Ага. Там, похоже, открылось. Во всяком случае, какой-то парнишка среднего школьного возраста отпирает дверь и при этом дымит сигаретой. Он входит внутрь, и мы входим следом за ним. Как выясняется, мальчик тоже не говорит на международном языке рок-н-ролла. Меня посещает эгоистичная мысль: какой смысл жить в постмодернистском мире, если никто не говорит по-английски? Да, это прокат автомобилей. Парень берет телефонную трубку и кому-то звонит. Тыча пальцем в часы на стене, объясняет нам на языке жестов, что нашу машину пригонят через полчаса.

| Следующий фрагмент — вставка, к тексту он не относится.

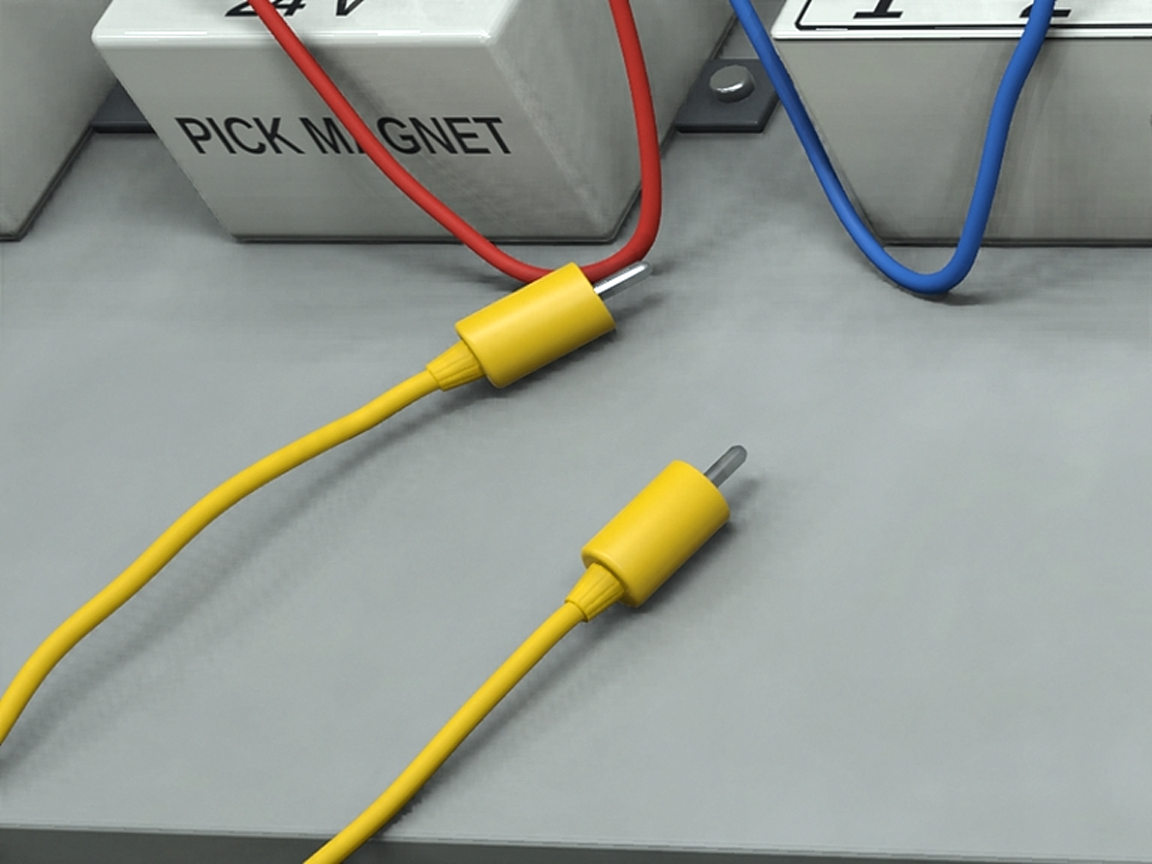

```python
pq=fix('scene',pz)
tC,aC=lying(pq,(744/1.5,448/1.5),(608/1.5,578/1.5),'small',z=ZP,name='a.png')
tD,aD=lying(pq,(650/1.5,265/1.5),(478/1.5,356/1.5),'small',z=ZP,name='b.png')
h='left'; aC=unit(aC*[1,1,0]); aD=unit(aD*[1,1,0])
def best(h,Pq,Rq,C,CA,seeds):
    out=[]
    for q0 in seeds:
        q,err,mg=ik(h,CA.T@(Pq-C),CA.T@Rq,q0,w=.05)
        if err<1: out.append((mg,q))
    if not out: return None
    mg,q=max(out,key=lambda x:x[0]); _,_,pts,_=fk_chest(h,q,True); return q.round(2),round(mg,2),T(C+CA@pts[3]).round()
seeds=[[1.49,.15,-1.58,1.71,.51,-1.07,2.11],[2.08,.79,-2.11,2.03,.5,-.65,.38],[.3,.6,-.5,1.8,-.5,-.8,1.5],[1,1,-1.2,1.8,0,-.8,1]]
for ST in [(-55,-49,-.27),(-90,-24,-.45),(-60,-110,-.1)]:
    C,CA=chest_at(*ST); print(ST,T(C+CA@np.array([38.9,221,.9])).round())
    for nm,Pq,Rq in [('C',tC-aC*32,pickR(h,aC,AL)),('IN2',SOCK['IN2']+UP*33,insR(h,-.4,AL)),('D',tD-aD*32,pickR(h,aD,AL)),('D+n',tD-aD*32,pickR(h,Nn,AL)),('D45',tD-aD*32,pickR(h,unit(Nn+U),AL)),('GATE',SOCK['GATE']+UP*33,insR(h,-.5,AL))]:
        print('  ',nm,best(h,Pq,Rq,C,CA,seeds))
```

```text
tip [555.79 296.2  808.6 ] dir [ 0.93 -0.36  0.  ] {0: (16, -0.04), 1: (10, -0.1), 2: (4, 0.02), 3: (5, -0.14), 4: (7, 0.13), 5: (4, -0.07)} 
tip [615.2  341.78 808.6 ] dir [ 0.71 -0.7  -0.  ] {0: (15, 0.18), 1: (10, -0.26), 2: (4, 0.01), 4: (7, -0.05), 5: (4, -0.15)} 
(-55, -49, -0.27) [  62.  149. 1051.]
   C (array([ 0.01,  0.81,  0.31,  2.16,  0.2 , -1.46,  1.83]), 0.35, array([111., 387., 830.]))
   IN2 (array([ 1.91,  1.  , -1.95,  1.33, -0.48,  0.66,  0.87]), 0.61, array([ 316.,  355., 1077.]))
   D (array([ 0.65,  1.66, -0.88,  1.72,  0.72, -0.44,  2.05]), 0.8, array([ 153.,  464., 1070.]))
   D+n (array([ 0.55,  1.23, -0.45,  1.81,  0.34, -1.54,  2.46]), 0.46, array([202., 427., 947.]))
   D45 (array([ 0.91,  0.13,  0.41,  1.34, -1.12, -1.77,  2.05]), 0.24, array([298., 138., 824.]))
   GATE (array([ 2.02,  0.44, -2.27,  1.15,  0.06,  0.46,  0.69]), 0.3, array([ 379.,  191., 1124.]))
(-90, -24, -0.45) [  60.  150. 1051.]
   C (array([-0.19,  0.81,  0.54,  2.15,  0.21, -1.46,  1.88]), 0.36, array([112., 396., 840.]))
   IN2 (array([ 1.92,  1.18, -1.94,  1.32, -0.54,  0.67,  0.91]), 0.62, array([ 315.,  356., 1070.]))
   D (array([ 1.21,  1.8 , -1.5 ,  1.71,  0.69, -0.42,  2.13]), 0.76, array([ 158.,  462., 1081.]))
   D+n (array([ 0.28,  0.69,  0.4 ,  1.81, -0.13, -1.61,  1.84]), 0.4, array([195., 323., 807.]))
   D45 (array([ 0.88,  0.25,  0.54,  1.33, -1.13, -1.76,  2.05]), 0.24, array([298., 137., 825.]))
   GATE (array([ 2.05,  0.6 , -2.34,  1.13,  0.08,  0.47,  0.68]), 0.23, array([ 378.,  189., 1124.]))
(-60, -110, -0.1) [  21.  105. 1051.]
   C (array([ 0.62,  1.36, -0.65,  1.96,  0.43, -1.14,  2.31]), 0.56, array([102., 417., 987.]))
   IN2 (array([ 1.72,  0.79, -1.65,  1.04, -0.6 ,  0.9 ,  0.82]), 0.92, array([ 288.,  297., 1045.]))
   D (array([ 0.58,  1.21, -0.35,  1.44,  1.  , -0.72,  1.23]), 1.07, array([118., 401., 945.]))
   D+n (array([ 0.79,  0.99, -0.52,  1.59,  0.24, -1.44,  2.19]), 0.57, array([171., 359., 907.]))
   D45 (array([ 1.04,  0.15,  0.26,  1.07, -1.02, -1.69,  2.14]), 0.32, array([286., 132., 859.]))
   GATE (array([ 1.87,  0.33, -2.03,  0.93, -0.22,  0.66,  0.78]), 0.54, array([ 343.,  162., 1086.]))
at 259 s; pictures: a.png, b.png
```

Сейчас только десять утра. Вернее, самое начало одиннадцатого. Мы сидим в совершенно пустом ресторанчике через два дома от штор и карнизов. Три минуты назад здесь закончили подавать завтраки. Такой тут порядок. И никто не жалеет пойти навстречу трем озверевшим от голода странникам в нашем лице и приготовить нам яичницу с беконом, грибами, кровяной колбасой, копченостями и фасолью. В общем, мы в полном расстройстве. Нам предлагают выбрать чего-нибудь из «тематического» меню дня. Знать бы еще, что за «тема» такая, ресторан расположен на первом этаже четырехэтажного здания из серого бетона. Традиционная северно-европейская послевоенная архитектура. Внутри все отделано сосновыми бревнами. На стенах – лосиные головы, чучела енотов, сигнальные фонари. Шторы на окнах – в красно-белую клетку. На самом почетном месте, над искусственным камином – кошмарный портрет самого Дьюка, Джона Уэйна. Кошмарный – в смысле художественного исполнения. Что все это значит, мы вообще без понятия. У нас ощущение, что нас обманули: мы проделали такой путь – из декадентской, упадочной, распадающейся на части космополитичной столицы нашей великой убогой родины почти до границы Полярного круга, – и нам, наивным придуркам, хочется получить хоть немного реальности. Истинной, неподдельной жизни. А что нам предлагают? Ресторан, где все устроено по образу и подобию ущербного голливудского представления о том, каким должен быть ресторан на бескрайних снежных просторах Северо-Западного Фронтира.